El señor Honorio es hippy pero él no lo sabe. Hombre de bajo consumo, reutiliza prácticamente cualquier objeto y puede decirse que en sus manos los enseres tienen una segunda vida y no hay apero, chapa o tornillo que no haya sido en su juventud, soporte de televisión y en su herrumbe, apósito de un tablero o enganche final de un listón que servirá para soportar embutidos y pitanzas porcinas.


En el huerto ha conseguido levantar un invernadero que permite que las lechugas y verduras de hoja verde no salgan corriendo con la llegada del crudo invierno abulense. Cuando llega el buen tiempo, a mediados de primavera, siembra un poco de todo para que a finales de Agosto se produzca la gran explosión del tomate, el rey de la huerta. Entre medias, el ciclo hippioso no termina y los restos de la huerta acaban en los buches de las gallinas, grandes recicladoras también.



Al señor Honorio le arrendaron un majuelo chico que cavó con sus manos y con el que ha conseguido transitar por los caminos de la uva y producir un aceptable tinto sin sulfitos y fabricar un más que considerable “pinot” blanco para el vermú y extraer un vinagre que no se lleva nada mal con sus lechugas.






Hace algunos años, por Noviembre, aterrizó en su huerto un alambique recién llegado de Galicia. Venía de bronce brillante, como un torero en su alternativa, pero pronto empezó a echar humo como una locomotora loca y a embravecerse bajo el fuego implacable de una bombona de butano. Y ahí empezó la gran quema. La quema del hollejo.
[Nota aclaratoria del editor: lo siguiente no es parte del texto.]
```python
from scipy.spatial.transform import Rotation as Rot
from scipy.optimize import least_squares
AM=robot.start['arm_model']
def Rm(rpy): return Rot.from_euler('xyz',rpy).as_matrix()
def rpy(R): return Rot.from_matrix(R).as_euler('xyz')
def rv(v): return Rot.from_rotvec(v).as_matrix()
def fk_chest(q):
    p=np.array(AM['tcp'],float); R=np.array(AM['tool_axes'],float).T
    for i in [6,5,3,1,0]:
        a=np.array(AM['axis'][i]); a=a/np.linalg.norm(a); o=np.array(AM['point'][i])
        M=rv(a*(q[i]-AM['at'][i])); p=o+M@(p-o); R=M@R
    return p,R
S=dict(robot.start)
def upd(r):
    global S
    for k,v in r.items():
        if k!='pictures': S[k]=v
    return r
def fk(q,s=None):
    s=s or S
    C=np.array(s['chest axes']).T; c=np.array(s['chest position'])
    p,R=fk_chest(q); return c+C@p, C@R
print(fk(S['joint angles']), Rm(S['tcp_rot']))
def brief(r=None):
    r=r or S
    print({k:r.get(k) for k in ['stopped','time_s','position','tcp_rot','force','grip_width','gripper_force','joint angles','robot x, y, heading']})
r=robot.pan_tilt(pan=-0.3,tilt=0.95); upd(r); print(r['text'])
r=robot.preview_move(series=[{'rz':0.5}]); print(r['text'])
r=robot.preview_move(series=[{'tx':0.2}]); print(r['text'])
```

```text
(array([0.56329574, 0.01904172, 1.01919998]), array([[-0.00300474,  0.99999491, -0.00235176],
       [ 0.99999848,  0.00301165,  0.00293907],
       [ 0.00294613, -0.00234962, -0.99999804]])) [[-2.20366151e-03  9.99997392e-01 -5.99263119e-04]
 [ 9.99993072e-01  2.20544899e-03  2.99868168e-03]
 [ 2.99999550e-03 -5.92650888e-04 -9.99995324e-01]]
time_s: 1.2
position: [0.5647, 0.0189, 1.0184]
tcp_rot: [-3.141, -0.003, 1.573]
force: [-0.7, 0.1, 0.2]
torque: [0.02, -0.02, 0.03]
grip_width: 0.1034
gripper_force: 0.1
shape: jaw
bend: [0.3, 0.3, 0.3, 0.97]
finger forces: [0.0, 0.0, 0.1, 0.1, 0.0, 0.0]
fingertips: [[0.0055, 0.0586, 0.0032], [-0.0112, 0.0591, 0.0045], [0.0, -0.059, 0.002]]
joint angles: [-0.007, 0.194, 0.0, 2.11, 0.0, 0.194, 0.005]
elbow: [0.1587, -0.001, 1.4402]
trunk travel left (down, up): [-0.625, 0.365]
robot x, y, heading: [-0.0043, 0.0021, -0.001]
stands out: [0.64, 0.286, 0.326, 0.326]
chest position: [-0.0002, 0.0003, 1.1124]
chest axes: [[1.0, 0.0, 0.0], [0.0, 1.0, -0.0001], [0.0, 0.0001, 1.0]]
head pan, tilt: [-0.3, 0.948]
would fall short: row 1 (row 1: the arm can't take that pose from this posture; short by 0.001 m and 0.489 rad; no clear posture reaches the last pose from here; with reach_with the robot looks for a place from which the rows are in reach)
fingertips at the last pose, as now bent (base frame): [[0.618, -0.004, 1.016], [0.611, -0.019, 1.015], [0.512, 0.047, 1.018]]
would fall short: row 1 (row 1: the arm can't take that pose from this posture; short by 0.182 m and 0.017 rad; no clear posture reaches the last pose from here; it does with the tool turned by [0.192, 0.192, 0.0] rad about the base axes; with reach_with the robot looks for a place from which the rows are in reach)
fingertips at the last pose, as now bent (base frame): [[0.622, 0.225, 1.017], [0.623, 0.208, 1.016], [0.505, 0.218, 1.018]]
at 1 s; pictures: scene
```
La alquimia del orujo empieza en Septiembre, con la vendimia. La recogida y prensado de la uva nos regala vinos y mostos. Unos meses después, cuando parece que no hay más tarea que beber, el señor Honorio aprovecha el hollejo que se acumula en los recipientes del vino. 
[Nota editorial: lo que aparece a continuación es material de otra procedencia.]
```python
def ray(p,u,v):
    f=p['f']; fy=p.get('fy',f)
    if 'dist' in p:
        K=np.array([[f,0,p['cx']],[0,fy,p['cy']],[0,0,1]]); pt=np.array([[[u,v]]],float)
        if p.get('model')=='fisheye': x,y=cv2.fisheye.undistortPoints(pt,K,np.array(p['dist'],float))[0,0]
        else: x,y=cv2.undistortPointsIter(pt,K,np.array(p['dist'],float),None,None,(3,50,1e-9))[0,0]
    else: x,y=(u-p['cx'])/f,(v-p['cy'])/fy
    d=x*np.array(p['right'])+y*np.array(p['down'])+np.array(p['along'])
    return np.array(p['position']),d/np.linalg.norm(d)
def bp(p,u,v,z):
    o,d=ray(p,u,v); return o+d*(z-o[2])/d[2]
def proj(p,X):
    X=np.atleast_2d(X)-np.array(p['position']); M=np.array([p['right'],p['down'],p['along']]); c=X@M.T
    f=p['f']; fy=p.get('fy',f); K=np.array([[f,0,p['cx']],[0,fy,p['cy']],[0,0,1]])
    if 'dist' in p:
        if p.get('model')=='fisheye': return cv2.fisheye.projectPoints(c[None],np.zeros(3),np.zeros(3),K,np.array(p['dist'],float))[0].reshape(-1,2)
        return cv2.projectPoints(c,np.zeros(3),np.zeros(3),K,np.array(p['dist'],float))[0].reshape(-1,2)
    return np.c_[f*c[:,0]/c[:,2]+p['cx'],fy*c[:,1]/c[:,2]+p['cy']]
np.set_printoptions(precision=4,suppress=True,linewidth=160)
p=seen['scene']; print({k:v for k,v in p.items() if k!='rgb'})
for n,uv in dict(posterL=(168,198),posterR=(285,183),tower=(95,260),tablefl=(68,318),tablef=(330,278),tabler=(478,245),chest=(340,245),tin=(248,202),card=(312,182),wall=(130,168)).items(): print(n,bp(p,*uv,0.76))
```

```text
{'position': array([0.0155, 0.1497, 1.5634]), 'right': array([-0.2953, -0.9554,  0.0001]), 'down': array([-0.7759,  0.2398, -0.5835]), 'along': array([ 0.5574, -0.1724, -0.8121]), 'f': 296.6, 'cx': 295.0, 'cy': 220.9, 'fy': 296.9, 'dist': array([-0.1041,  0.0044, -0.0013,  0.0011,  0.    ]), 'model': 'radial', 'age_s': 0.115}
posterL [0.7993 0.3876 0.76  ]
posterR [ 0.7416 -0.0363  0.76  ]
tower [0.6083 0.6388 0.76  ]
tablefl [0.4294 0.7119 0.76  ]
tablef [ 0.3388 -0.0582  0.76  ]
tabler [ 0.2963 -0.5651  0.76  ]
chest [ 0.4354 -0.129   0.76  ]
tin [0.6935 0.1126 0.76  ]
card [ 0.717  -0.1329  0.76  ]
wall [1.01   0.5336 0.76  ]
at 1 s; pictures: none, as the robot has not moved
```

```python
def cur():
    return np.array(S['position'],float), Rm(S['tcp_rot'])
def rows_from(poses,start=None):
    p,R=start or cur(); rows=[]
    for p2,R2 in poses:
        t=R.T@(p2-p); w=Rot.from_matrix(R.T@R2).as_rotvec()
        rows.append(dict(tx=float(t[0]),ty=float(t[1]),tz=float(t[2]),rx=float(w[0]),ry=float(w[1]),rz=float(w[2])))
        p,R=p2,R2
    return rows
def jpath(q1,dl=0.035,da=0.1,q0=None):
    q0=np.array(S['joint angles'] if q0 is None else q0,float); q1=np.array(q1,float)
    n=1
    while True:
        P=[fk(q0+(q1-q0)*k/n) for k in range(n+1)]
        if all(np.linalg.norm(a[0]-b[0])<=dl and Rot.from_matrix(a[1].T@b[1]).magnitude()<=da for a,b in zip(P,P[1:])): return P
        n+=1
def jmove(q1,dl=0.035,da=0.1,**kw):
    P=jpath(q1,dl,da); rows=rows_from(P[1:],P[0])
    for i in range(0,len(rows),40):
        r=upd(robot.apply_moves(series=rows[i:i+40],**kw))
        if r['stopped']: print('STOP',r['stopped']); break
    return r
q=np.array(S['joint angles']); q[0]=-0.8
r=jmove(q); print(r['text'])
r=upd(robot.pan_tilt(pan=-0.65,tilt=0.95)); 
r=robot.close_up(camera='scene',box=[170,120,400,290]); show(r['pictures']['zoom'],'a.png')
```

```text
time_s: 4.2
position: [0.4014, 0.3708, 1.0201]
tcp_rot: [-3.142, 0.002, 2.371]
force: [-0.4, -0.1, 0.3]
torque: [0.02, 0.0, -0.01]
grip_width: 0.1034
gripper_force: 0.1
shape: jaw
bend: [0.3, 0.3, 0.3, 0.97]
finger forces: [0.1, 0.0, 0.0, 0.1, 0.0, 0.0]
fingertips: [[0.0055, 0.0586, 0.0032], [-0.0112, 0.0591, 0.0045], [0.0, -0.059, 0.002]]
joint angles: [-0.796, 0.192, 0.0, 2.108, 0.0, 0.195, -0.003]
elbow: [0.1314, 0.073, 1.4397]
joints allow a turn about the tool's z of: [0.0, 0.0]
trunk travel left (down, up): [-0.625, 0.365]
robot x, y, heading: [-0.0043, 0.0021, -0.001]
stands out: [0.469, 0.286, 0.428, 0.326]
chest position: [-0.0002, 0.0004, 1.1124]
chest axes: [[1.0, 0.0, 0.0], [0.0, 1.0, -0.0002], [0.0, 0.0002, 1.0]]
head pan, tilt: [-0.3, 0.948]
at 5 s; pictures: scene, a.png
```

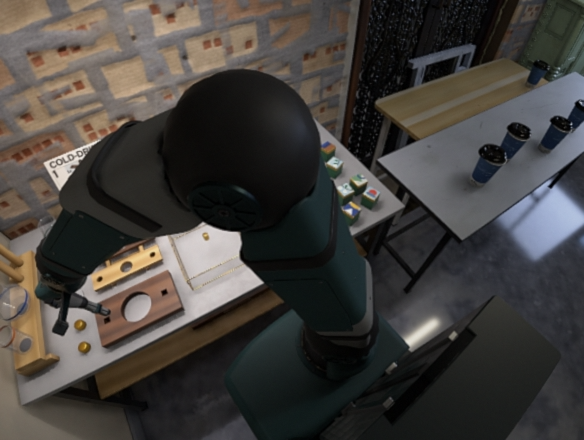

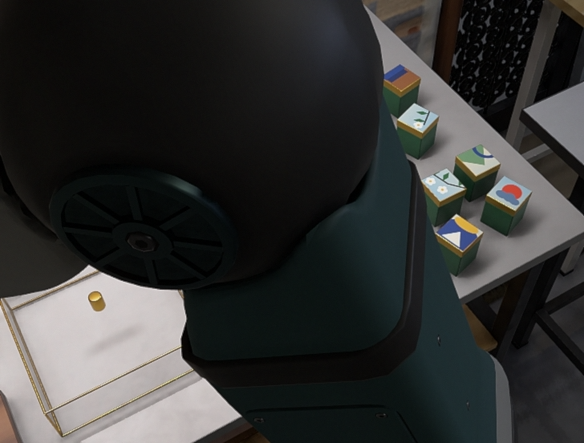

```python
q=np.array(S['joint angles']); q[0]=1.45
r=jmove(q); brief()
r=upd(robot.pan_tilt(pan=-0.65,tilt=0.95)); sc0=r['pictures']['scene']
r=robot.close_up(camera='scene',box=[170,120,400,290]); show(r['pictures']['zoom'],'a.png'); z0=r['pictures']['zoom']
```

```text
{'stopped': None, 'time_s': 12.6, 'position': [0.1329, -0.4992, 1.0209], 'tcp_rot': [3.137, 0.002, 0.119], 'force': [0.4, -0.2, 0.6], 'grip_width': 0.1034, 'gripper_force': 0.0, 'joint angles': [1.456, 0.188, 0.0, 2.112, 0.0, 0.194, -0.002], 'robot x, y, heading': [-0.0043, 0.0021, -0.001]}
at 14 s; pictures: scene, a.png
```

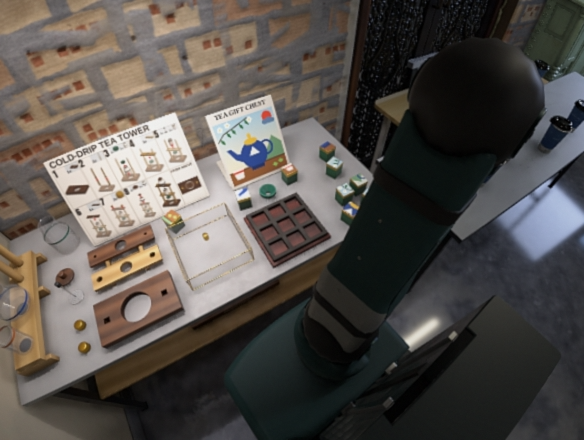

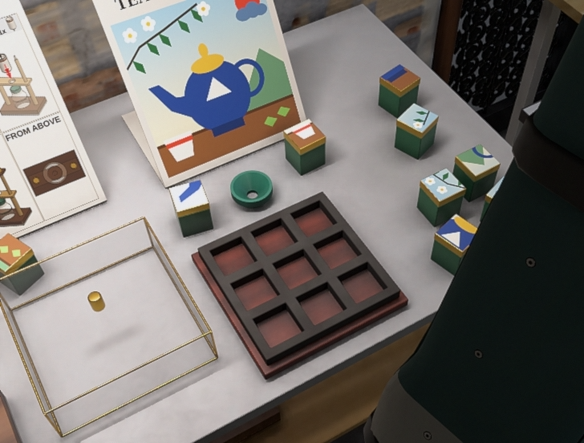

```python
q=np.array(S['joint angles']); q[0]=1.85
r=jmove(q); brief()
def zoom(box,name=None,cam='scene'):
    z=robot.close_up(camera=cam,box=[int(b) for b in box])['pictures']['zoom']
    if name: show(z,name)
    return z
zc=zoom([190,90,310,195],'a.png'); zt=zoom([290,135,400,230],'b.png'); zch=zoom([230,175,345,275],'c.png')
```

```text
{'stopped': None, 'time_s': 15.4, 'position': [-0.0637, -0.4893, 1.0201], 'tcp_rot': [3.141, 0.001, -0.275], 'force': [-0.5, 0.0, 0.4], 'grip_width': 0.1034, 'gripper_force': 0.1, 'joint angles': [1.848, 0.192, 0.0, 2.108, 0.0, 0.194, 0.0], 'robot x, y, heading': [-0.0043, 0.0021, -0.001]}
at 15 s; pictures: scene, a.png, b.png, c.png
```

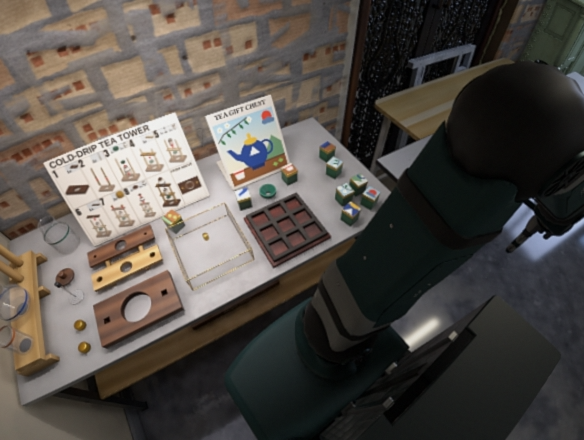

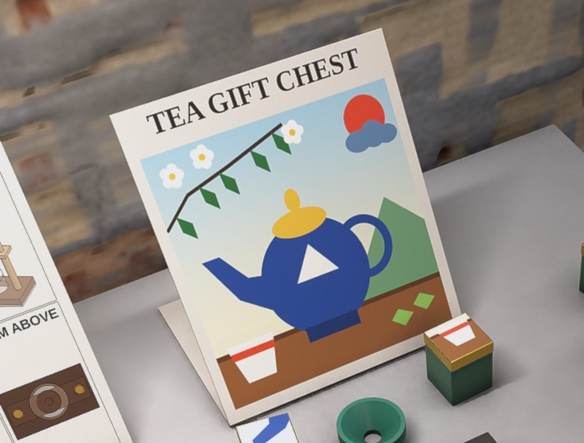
En la película de Tommy Lee Jones, “los tres entierros de Melquíades Estrada”, el muerto es desenterrado un par de veces hasta que finalmente alcanza el reposo. Parece que con la piel de la uva ocurre algo parecido: nunca termina de descansar hasta que no llega a la tierra y el hollejo reseco cierra el ciclo convertido en abono.




Los posos de las cubas pasan un tiempo al sol en un recipiente cerrado. Uno o dos días después, se abre el alma del alambique y le damos de comer una palada de hollejo reseco al que ayudamos con unos cinco litros del último vino joven. A continuación prende la llama azul del butano como si encendiéramos el soplete de un globo aerostático y el alambique rompe sudar.




Para que se produzca el milagro, el gas que se evapora de la coción tiene que atravesar un serpentín alojado en un recipiente metálico con agua fría. 


Aquí el gas pierde temperatura y empieza a condensarse. El señor Honorio ha mejorado el mecanismo de enfriado abriendo un agujero de entrada y uno de salida por los que pasa el agua de un circuito cerrado. Como el señor Honorio es hippy (aunque él no lo sepa), el agua de refrigeración es reutilizado para regar las plantas que hay al lado.


 


Poco a poco, con la parsimonia de un maestro de ceremonias, una sustancia translúcida y aparentemente inocua se desliza por el serpentín. En silencio se deja caer a un recipiente donde parece que no hay más que agua. El resultado es el orujo, antiséptico de bar.





Los alquimistas medievales no hubieran podido medir la pureza del orujo pero la experiencia del señor Honorio le permite determinar su calidad por la gradación alcohólica del líquido obtenido y ésta, por su viscosidad. Los primeros litros son muy puros, muy limpios y su grado es mayor. A medida que el orujo se va volviendo un poco más viscoso, pierde grados y se hace más tratable.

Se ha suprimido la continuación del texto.